The Queen invited three German relatives of Philip, a reminder of his non-British roots and a sign of the march of history. In 1947, in the shadow of World War II, the Duke’s German family was kept away from the couple’s wedding.

The Queen had other delicate protocol decisions to make. She decreed that none of the male family members would wear military uniforms at the ceremony – a decision that saved Harry the outrage of appearing in civilian clothes despite serving in Afghanistan. As part of the agreement with the palace under which he retired from royal life, Harry was stripped of his military honorary degrees.
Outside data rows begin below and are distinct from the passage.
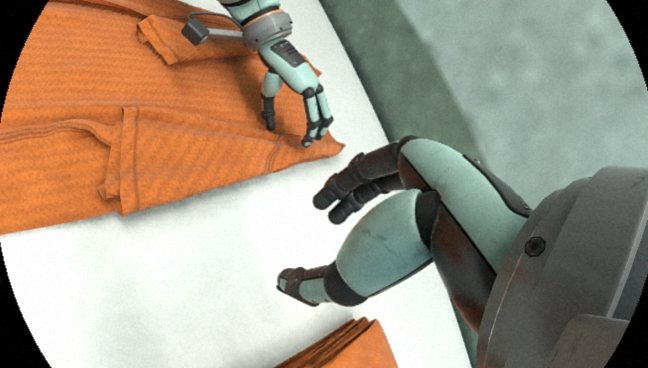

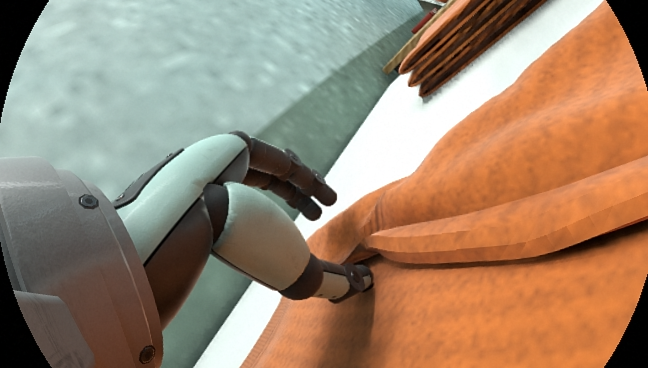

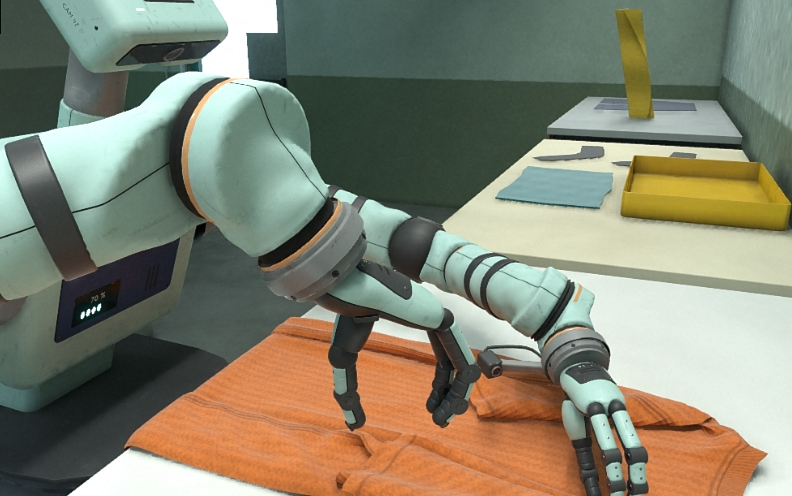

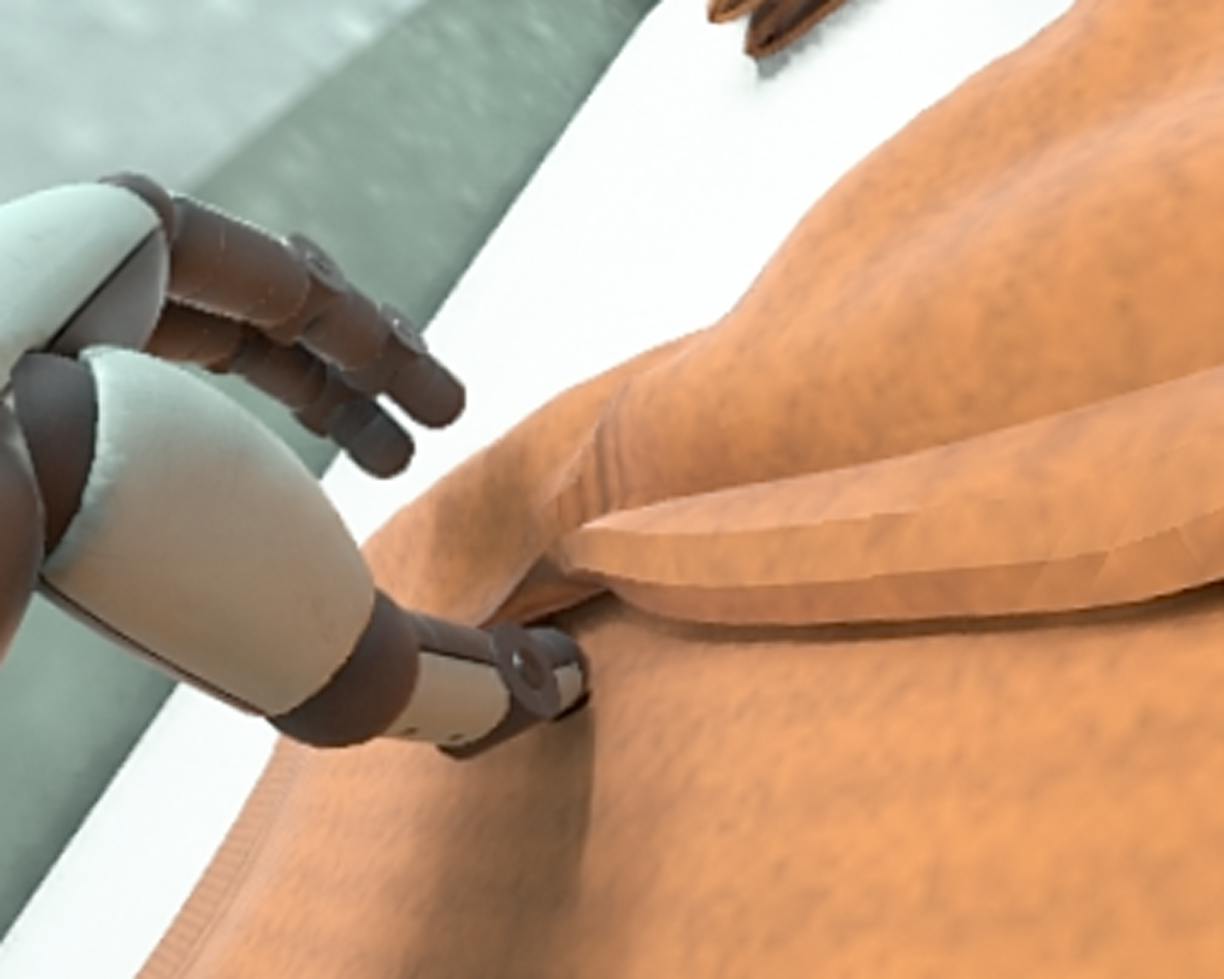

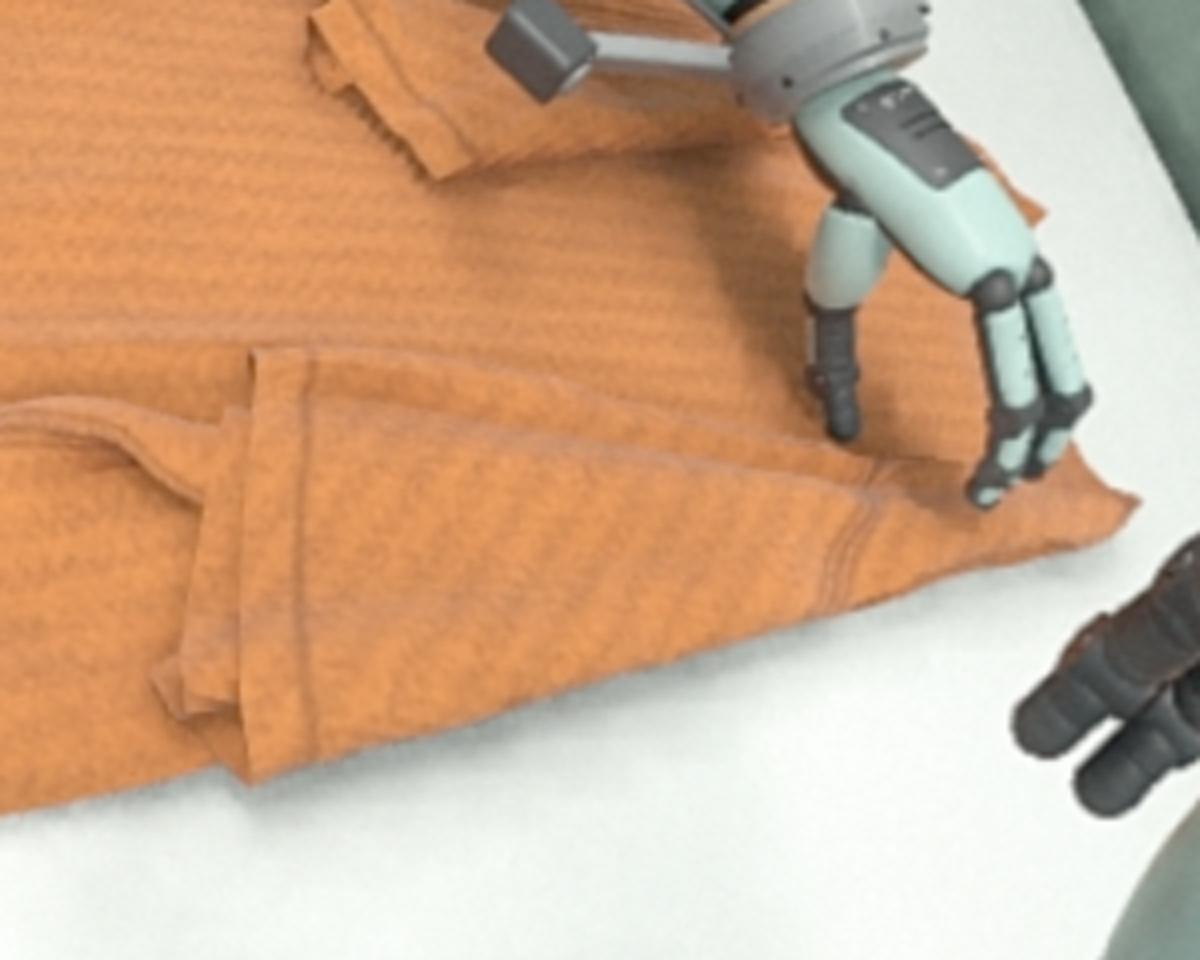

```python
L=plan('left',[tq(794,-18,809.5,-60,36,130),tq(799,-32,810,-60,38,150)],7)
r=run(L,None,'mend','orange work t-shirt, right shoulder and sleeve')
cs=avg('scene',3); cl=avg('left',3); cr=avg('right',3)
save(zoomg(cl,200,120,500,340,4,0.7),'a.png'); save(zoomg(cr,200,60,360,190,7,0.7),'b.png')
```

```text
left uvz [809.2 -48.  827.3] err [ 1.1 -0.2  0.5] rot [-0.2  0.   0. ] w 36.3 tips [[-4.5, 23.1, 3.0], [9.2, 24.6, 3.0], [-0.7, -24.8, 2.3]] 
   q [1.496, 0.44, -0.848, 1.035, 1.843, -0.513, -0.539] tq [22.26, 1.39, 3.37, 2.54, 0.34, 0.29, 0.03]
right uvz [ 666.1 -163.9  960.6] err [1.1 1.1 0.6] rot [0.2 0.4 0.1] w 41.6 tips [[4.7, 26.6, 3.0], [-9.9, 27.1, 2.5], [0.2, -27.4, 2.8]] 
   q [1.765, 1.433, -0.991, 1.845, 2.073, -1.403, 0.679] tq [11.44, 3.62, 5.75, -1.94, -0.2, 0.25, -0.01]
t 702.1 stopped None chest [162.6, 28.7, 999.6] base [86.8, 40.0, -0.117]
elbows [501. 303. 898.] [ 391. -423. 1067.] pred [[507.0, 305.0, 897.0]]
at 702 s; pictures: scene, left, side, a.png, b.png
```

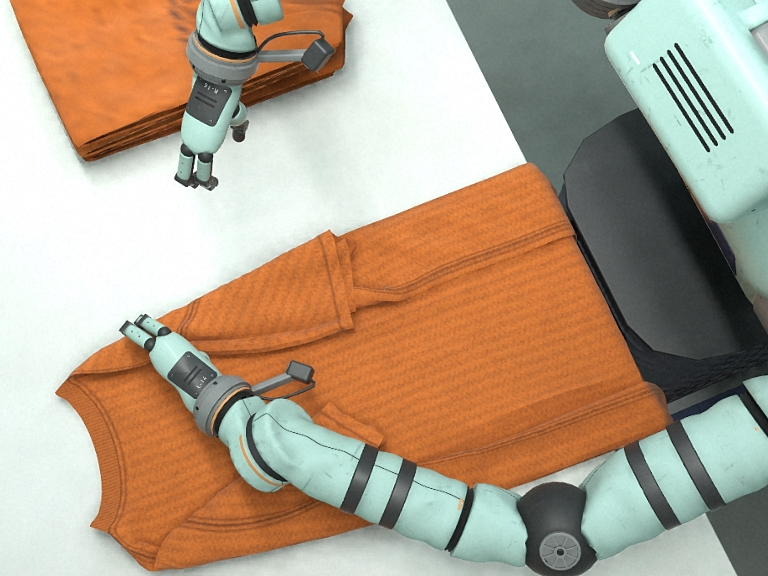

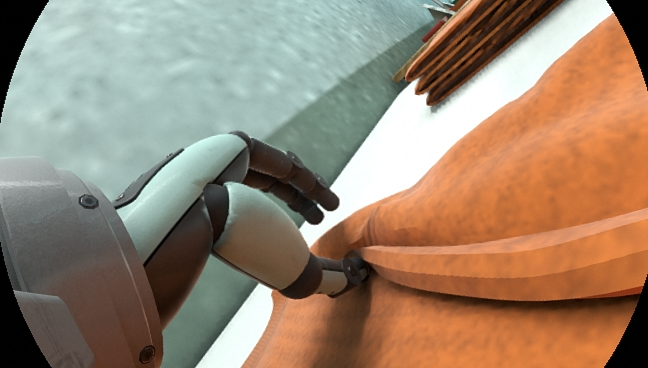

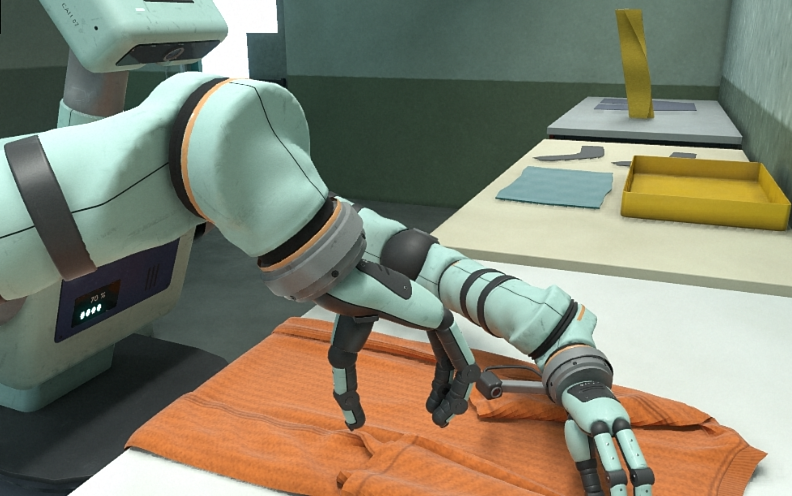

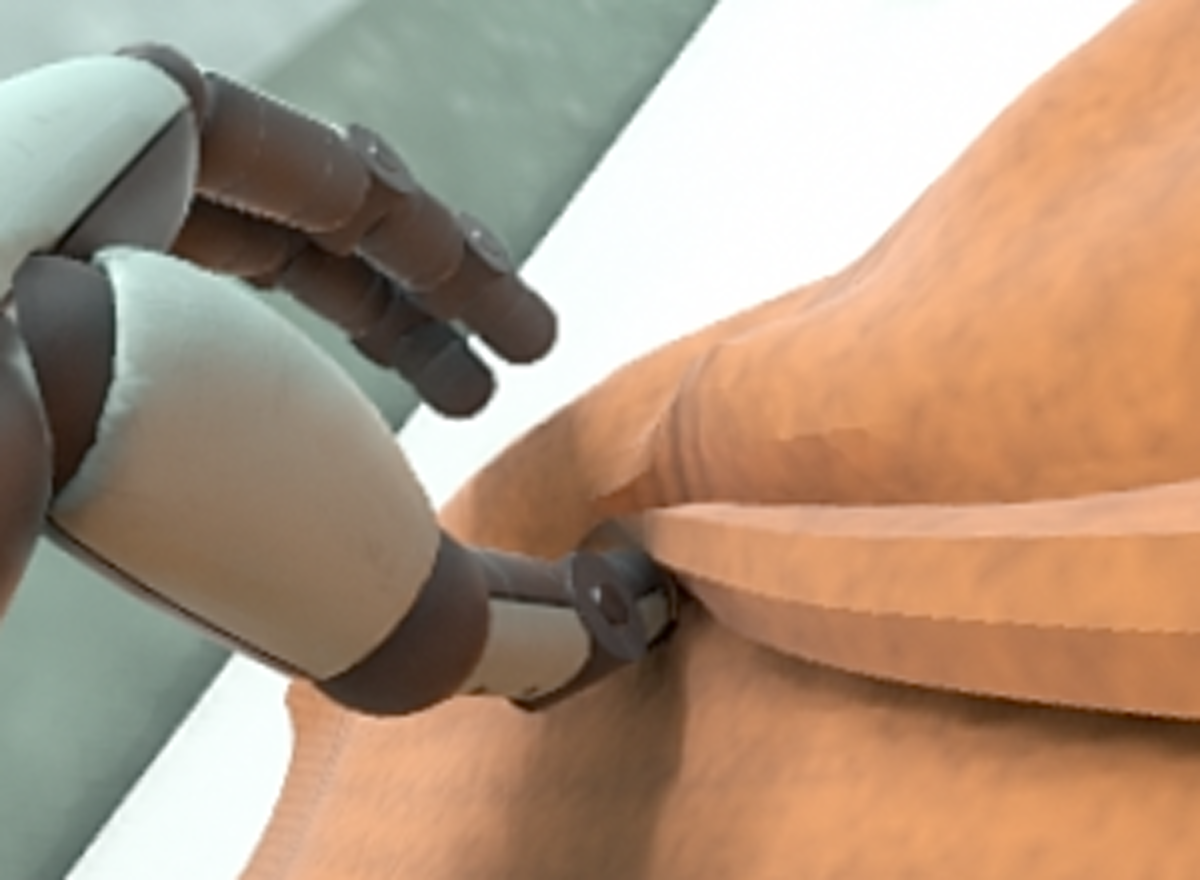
The British news media reported that Prince Andrew, the Queen’s second son, had forced the problem by demanding that he wear an admiral’s uniform, a title he was supposed to acquire on his 60th birthday last year. He moved for the appointment to be postponed after he became embroiled in a scandal over his friendship with disgraced financier and sex predator Jeffrey Epstein that led to Andrew’s exile from royal duties.

The scandal that erupted after an interview Andrew gave the BBC in 2019 sparked a tumultuous time for the royal family. Two months later, Harry and Meghan announced their plans to step down from their official duties and leave the UK.

They settled in Southern California and reappeared last month for an extraordinary interview with Oprah Winfrey in which Meghan said a member or members of the royal family raised concerns about the skin color of the couple’s unborn child.

Royal observers have attributed some of the family’s dysfunction to the diminishing role of their patriarch. Philip retired from his duties in 2017 and moved to a cottage on the grounds of one of the Queen’s estates, Sandringham, where he painted in oils and pursued his hobby of driving carriages.

At the funeral there was a slight nod to Philip’s hobby: as his coffin drove through the square in Windsor, he passed a polished dark green car with his two beloved ponies Balmoral Nevis and Notlaw Storm.

Stephen Castle contributed to the coverage.